August 31, 2011 in City, News

Mistreatment suspect charged with witness tampering

By The Spokesman-Review
 

Friedlund
(Full-size photo)

The man charged with mistreating and stealing retirement funds from a 106-year-old Kettle Falls woman was arrested today and charged with witness tampering.

John H. “Herb” Friedlund, 78, was arrested early this morning at a residence in Deer Park.

Stevens County prosecutors said that Friedlund contacted a witness in the theft case, Steven Smith of Anna, Texas, and told Smith to say that 106-year-old Frances T. Swan authorized previous money transfers from Friedlund to Smith that totaled about $225,000.

Friedlund “was trying to influence (Smith’s) testimony, telling him what to say,” Deputy Prosecutor Lech Radzimski said.

Stevens County sheriff’s detectives investigated the case and arrested Friedlund. However, the investigation revealed that most of the correspondence between Friedlund and Smith occurred in Spokane County. Friedlund is scheduled to appear at 2 p.m. Thursday in Spokane County District Court.

Investigators for weeks had been trying to locate Smith, who was identified in bank transactions. Smith just recently contacted prosecutors, Stevens County Prosecutor Tim Rasmussen said.

Smith “said he got acquainted with Herb through a contact website that allows young struggling persons to get in touch with older men,” he said.

Seattle attorney Timothy Tesh, who is representing Swan’s family in a civil action to recoup her retirement funds, said he learned that Friedlund told Smith to tell investigators that Swan took part in their online correspondence.

Friedlund “asked Mr. Smith to confirm that Frances Swan may have appeared on some sort of webcam with Mr. Friedlund. And, some of the payments may have been compensation for some online chat,” Tesh said. “If that’s true … it is an outrageous case of witness tampering, to say the least.”

Smith told prosecutors that Friedlund sent him several wire transfers involving substantial sums of money. Bank statements suggest that Friedlund also paid for Smith’s heart surgery and for attorney bills for some matter in Texas, Radzimski said.

The case began in late May when Stevens County detectives went to Swan’s Kettle Falls home to arrest Friedlund on five counts of animal cruelty. Before they drove him away, Friedlund asked to return to the home to retrieve his medicine.

It was then that Detective James Caruso asked Friedlund about Swan. Caruso searched the home, which was littered with dog feces, guns and rotting food. In the back bedroom, he discovered Swan, who immediately said, “Please feed me. I haven’t eaten since yesterday.”

Swan now lives in a Colville nursing home, where she remains in good health, Tesh said.

The investigation has revealed that more than $800,000 is missing from Swan’s retirement accounts; Friedlund was charged Aug. 2 with several counts of theft as a result of that probe.

Tesh also said that Carl “Rich” Jessen, a special agent with the Federal Bureau of Alcohol, Tobacco, Firearms and Explosives who paid Friedlund’s bail and gave him a temporary place to stay, has hired prominent defense attorney Carl Oreskovich to represent him for an upcoming deposition.

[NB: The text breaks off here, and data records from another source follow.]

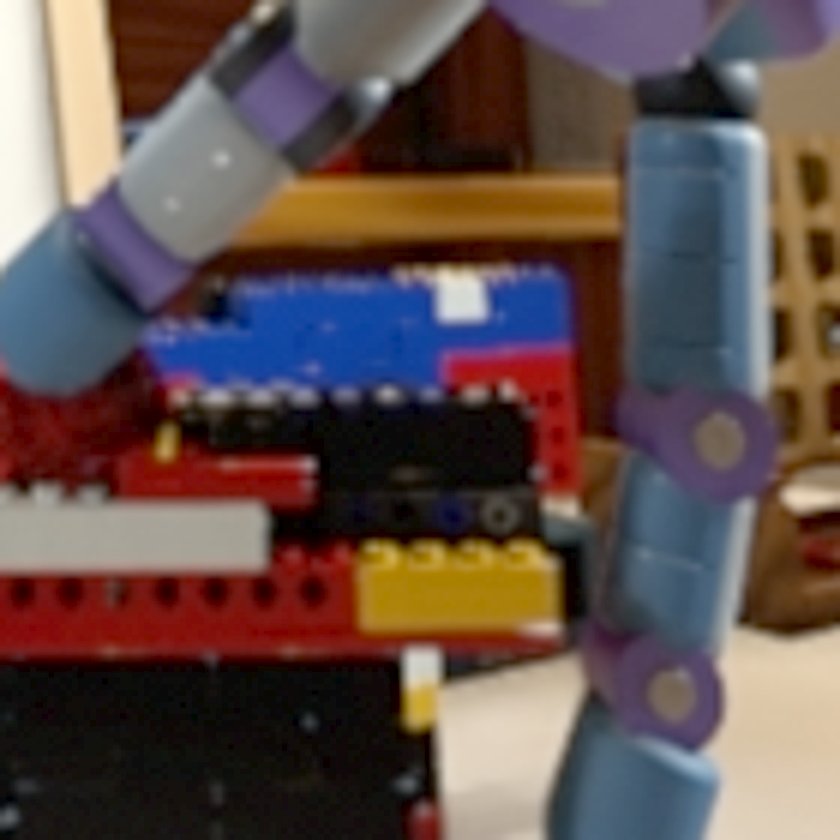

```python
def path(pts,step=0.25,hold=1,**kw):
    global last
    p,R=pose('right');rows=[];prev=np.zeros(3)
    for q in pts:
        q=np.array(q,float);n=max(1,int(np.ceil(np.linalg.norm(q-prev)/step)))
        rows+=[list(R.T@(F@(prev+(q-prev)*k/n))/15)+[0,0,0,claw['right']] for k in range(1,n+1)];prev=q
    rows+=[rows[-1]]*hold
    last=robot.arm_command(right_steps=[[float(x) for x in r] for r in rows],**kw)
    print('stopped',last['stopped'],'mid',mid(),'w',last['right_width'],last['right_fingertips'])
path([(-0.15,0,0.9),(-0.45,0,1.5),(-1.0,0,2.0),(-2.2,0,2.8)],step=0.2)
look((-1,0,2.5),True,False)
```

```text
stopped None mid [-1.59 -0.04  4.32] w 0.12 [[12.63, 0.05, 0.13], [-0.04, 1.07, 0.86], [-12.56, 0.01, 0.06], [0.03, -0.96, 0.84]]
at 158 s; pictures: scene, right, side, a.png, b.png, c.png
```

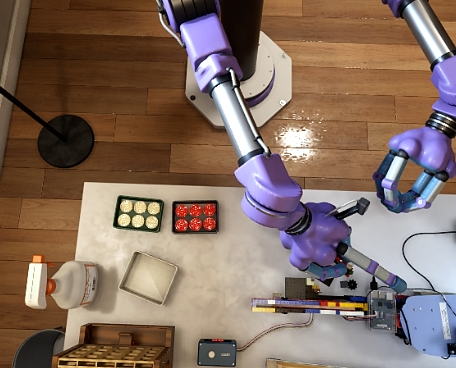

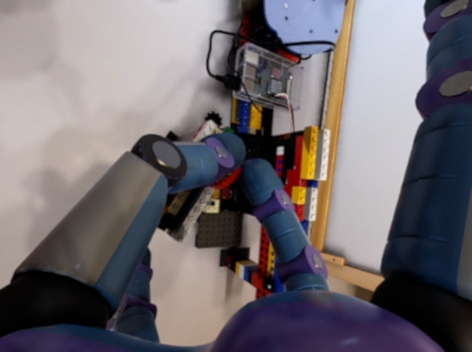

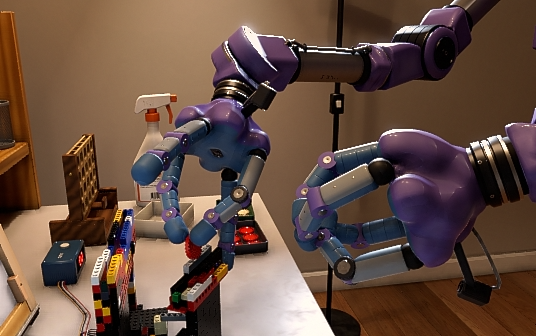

Jessen earlier told The Spokesman-Review that he befriended Friedlund in 2006 and agreed to bail him out of jail and provide a place to stay because Friedlund had become homeless by court order and had failing health.

Some nine days after bonding Friedlund out of jail, Jessen bought 134 acres fronting the Kettle River from Friedlund for $33,610, which Tesh said was far below market value.